SIMÃO BACAMARTE - O ALIENTISTA |
O crack, como sabemos, é uma substância
psicoativa devastadora e o aspecto físico, psíquico e ambiental em que se dá seu
o consumo é degradante. Tem um poder muito elevado de provocar dependência – as
substâncias de maior risco mais imediato são a heroína, o próprio crack (que é
derivado da cocaína) e a nicotina. Como toda substância que tem ação no SNC tem
potencial de causar comportamentos impulsivos e agressivos – consequentemente
comportamento relacionado a atos de violência. Então, nesse caso se justifica o
argumento do Dr. Dráuzio: “melhor tratarmos antes de serem criminosos”. Vamos,
contudo, abrir mais o leque dessa discussão. Se tomarmos como exemplo uma outra
substância psicoativa, o álcool, a polêmica se alarga. Estudos apontam que
entre 35 e 66% dos atos de violência doméstica, o agressor havia utilizado bebida alcoólica. Então, se seguirmos o
raciocínio do Dr. Dráuzio teríamos que criar incontáveis leitos de hospícios e
reduzir significativamente a população carcerária, internando involuntariamente
os bebedores, inclusive, os bebedores ocasionais... .
Seria, enfim, a efetivação da psiquiatrização dos problemas da esfera criminal
e social. Faríamos como no conto “o Alienista” de Machado de Assis: internar todos os insensatos (a maioria da
população) na casa Verde – um hospital psiquiátrico modernamente equipado
dentro dos padrões do século XIX. Simão Bacamarte, o psiquiatra-personagem
principal, sem sombra de dúvidas, internaria compulsoriamente até os tabagistas,
sob a sensata alegação de que estão tentando continuamente se matar.

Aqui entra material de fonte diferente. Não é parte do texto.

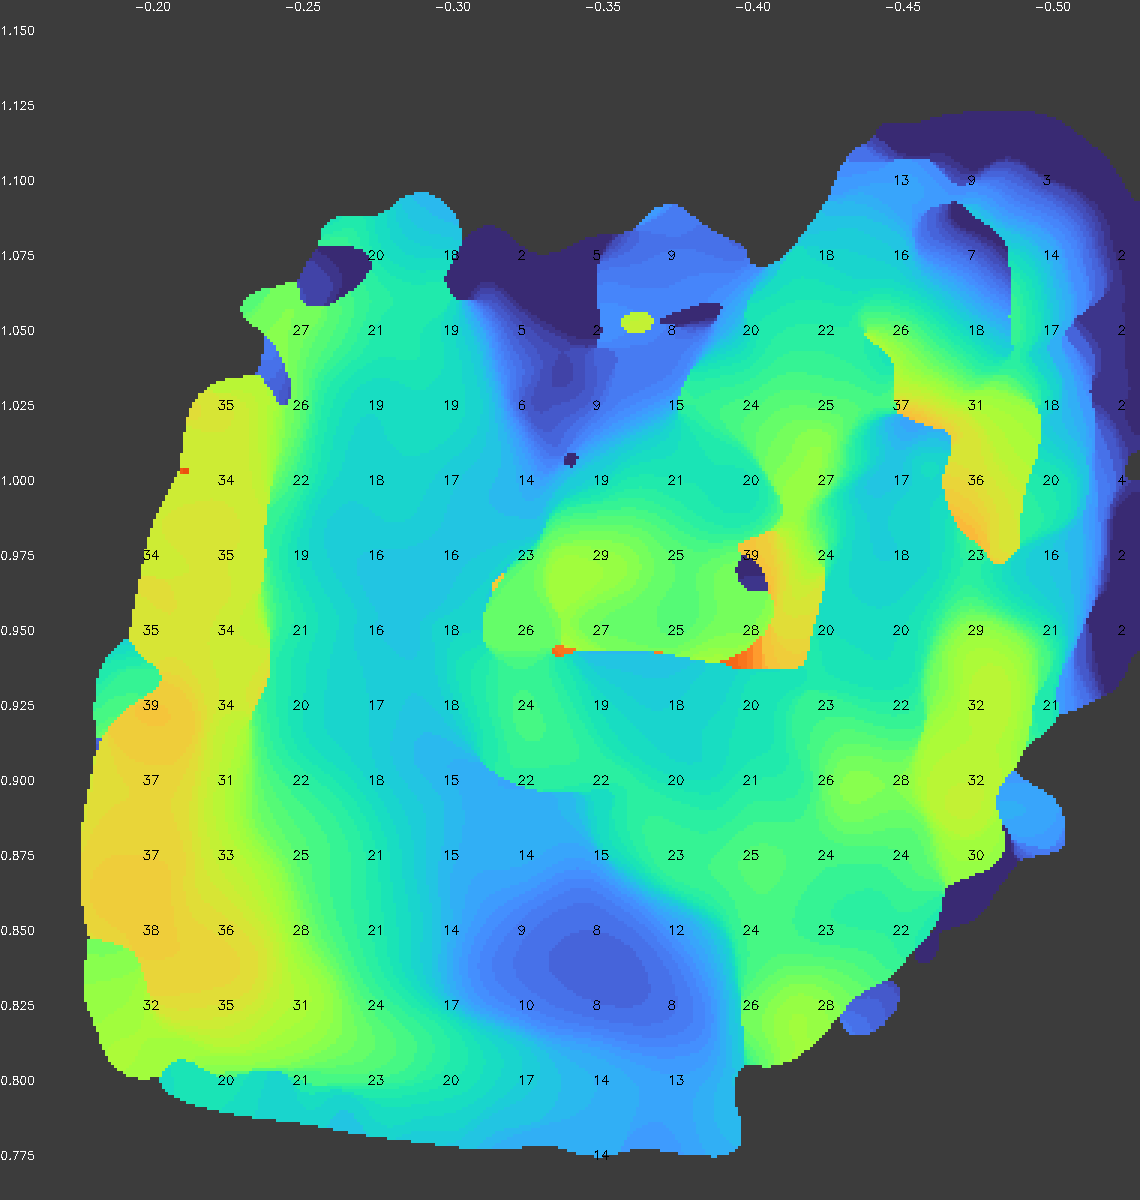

O problema do crack é realmente
um tema de extrema gravidade, mas não devemos por o carro na frente dos bois
nem se utilizar do provérbio “para o desespero: remédio heróico” – pois como
nos diz o pintor espanhol Goya num de seus “caprichos” (uma série de suas
gravuras) “o sonho da Razão Produz Monstros”. Precisamos, inicialmente, ofertar o tratamento
adequado a quem o quer, o que ainda está longe de acontecer,
disponibilizando leitos de
desintoxicação, albergues, ambulatórios, orientações em áreas de risco, tratamento em regime comunitário, e internar involuntariamente apenas
as situações excepcionais em que haja quadros de psicose desencadeado pelo uso
contínuo de drogas ou de extremo (imediato) risco de causar dano a si ou aos
outros. Ainda assim por curto período de tempo - até o momento em que o sujeito
possa decidir sobre o destino do seu tratamento. Deixar pacientes internados
por meses ou até mesmo anos em instituições de precárias funcionalidade sem o
desejo ou a adesão por parte do paciente é jogar dinheiro no lixo, ou melhor,
no bolso daqueles que dizem que a privação ou o encarceramento do sujeito é o
melhor tratamento. Sabe-se de muitas instituições que o encarceramento é maior e mais restritivo que no sistema prisional brasileiro. Como
no filme americano deve existie interesses espúrios por traz, pena que se tem poucas
pessoas com a estética "Tom Cruiser" para serem defendidas ou vingadas no momento oportuno.